In January 2001, the Basel Committee on Banking Supervision issued a proposal for a New Basel Capital Accord, referred to as Basel II, to replace a 1988 agreement. The committee is made up banking industry execs and high-ranking banking regulators. National regulators use the accord's principles to craft their countries' banking rules.

Managing key risks used to be difficult, Ferguson said.

Basel II is influenced by the belief that bank executives can understand their risk better today, so the funds they set aside for possible failure can be more closely tuned to those risks. "Until quite recently, systematically and formally managing many of the key risks taken by banks, in particular their credit risk, was difficult," Federal Reserve vice chairman Roger Ferguson said in a speech last month. "The techniques for quantifying and measuring risk, and the technology and instruments to manage and distribute it, simply did not exist."
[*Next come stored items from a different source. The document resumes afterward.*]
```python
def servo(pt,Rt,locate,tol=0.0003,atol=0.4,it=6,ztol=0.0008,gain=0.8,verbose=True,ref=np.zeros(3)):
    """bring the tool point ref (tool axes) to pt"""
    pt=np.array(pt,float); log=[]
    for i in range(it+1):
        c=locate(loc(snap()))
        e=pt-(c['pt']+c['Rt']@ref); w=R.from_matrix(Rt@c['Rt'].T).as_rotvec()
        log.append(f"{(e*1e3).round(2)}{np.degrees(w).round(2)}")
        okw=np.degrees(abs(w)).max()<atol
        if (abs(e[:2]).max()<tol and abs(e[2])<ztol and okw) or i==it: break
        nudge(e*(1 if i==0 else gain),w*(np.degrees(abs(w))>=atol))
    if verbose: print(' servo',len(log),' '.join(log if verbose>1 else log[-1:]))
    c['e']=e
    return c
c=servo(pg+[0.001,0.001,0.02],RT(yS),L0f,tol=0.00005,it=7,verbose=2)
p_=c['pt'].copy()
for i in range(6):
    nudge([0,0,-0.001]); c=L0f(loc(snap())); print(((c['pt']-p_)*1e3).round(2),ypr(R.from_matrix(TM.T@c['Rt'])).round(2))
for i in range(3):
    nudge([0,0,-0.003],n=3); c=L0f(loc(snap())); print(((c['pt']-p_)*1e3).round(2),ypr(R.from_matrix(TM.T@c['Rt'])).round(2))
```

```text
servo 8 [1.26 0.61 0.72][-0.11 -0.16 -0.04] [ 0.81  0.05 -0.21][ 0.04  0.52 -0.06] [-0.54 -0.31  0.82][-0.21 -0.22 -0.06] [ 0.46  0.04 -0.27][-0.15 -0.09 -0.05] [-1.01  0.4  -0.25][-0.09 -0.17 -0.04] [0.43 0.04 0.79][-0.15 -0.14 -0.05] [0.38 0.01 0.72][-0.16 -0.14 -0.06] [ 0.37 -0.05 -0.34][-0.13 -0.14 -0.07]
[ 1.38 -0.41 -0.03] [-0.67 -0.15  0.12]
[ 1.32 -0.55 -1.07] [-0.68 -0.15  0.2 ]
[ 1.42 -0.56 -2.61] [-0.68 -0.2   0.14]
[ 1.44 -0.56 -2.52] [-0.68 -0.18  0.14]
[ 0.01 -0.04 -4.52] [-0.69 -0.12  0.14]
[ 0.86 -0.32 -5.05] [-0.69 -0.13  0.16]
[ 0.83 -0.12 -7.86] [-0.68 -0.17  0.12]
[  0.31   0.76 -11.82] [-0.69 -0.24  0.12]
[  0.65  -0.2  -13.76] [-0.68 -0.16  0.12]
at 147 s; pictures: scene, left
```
The strategy and new formulas may work because banks tend to be more conservative when there are greater unknowns about risk, says Peter Keppler, senior analyst of capital markets group at Financial Insights Group, formerly Meridien Research. As an institution improves its approach and technologies to better know the risks, it should be comfortable lowering its reserve requirement. "The way that they're trying to encourage more sophisticated practices is by holding out the carrot to banks," Keppler says.

The rules still aren't final, however, and most likely won't be until the end of this year. Yet banks are getting ready, as the new accord will begin to be enforced as early as 2006, which means financial institutions that want to change practices and install new technologies to aid in compliance should start today.